POPCAT, one of the older meme tokens, caused chaos on Hyperliquid, as one whale used it to drain $5M from the liquidity pool. As a result, Hyperliquid closed deposits and withdrawals.
POPCAT, a hot token from the initial meme boom, saw volatile trading in the past day. POPCAT briefly spiked to $0.20, lining up among the day’s top gainers, then crashed back to its usual range of $0.13.
POPCAT spiked and crashed, discovering a deliberate attempt to spoof the price on Hyperliquid, then abandon a $30M long position and causing nearly $5M in losses to the Hyperliquid liquidity pool. | Source: CoingeckoThe token has been sliding in the long term, with long periods of low trading activity. In the past day, though, POPCAT saw its volumes rise by 10X, up to $230M.
POPCAT was traded through multiple wallets
The recent POPCAT activity on Hyperliquid caused an immediate response on centralized markets, including Bybit, Gate, and even Coinbase.
The real activity happened on Hyperliquid, through a series of connected wallets. On-chain analysis showed a multi-hour attack, through multiple addresses, trying to pass the liquidity as organic.
What is even stranger is that the POPCAT whale suffered deliberate losses, but ended up harming the Hyperliquid liquidity pool. The whale lost a $3M long position, but the loss was absorbed by the pool.
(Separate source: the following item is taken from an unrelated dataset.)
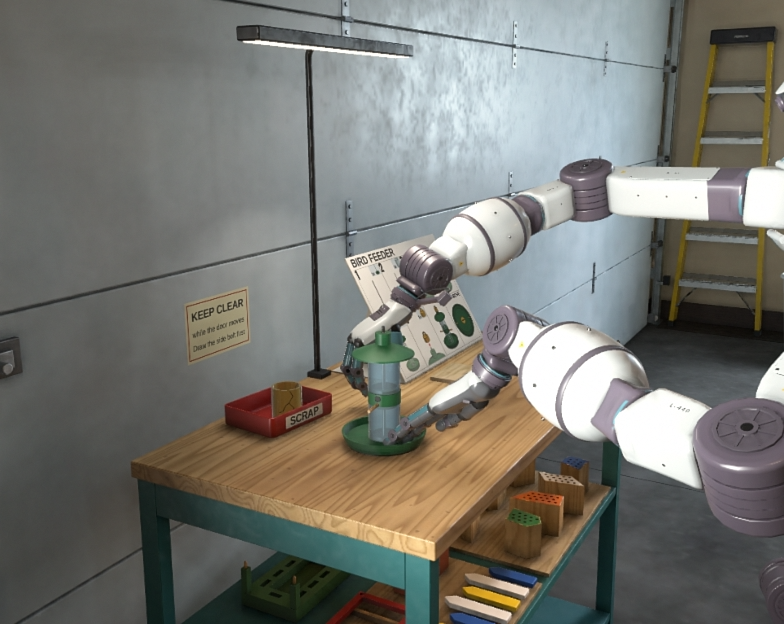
The whale also deliberately posted POPCAT buying orders at a higher price, then stopped the buying and caused long liquidations for their own position, and for all other traders. The $20M in buying orders were just spoofing high demand, causing a temporary price rally for POPCAT.
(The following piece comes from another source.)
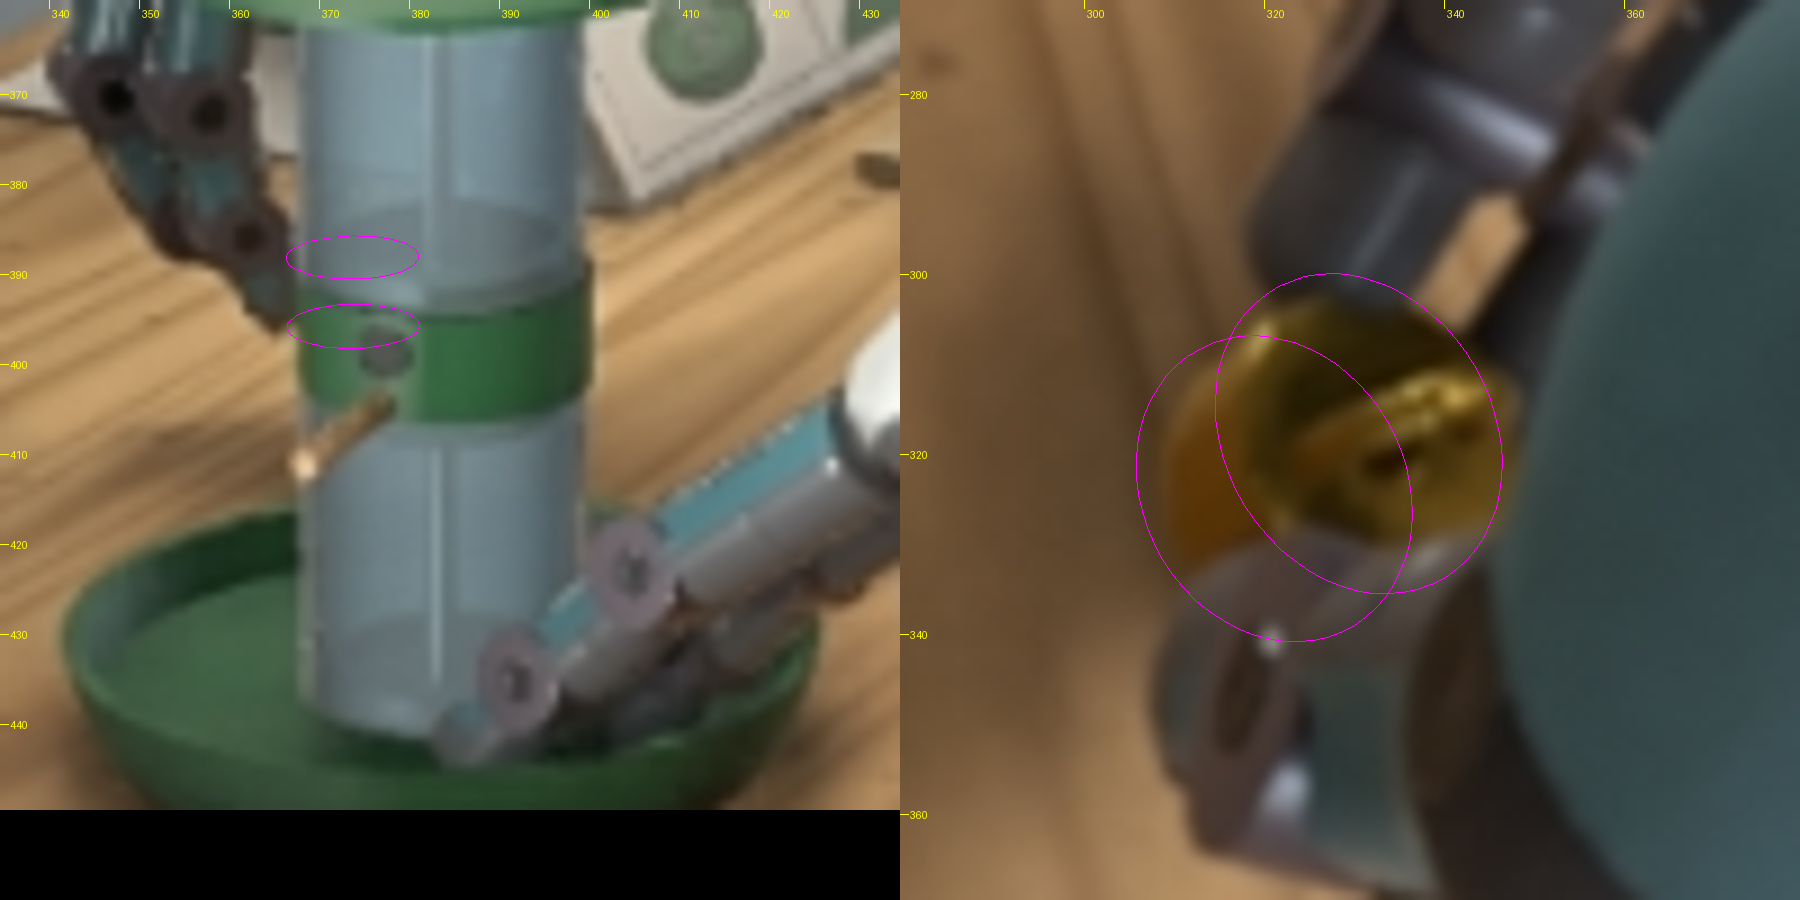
At the time of liquidation, the whale’s position had a notional value of up to $30M. The total losses for the Hyperliquid pool, supplied by users and decentralized providers, are as much as $4.9M.
POPCAT manipulation was an attack on Hyperliquid
The Hyperliquid price manipulation resembles the previous episode of JellyJelly, which caused total liquidations for its Hyperliquid pool. The problem for these positions is that the liquidity vault ended up holding the position and incurring losses until Hyperliquid liquidated the position manually. The event once again showed that HLP vaults are risky, exposing all liquidity providers to unexpected losses.
The current trading wallets were later linked to a group that swayed the price of TST on Hyperliquid in August. The event shows niche pools on Hyperliquid are at risk of deliberate attacks or aggressive trading. The HLP, which is supposed to serve as a safety net, had trouble absorbing the large positions.
Later, the wallet holder bridged all USDC out of Hyperliquid’s ecosystem.
POPCAT itself was relatively unharmed, but the deliberate spoof trading raised suspicions of a deliberate attack against Hyperliquid. The recent token price action showed Hyperliquid did not fix this bug after the attacks through JellyJelly and TST, potentially exposing other pools to losses.
For traders outside Hyperliquid, POPCAT also caused liquidations. Open interest crashed from over $114M down to $41M, with up to $61.79M in long liquidations. POPCAT was the most liquidated token after BTC and ETH, due to its representation on major centralized markets, showing the Hyperliquid price action spilled over to other POPCAT markets.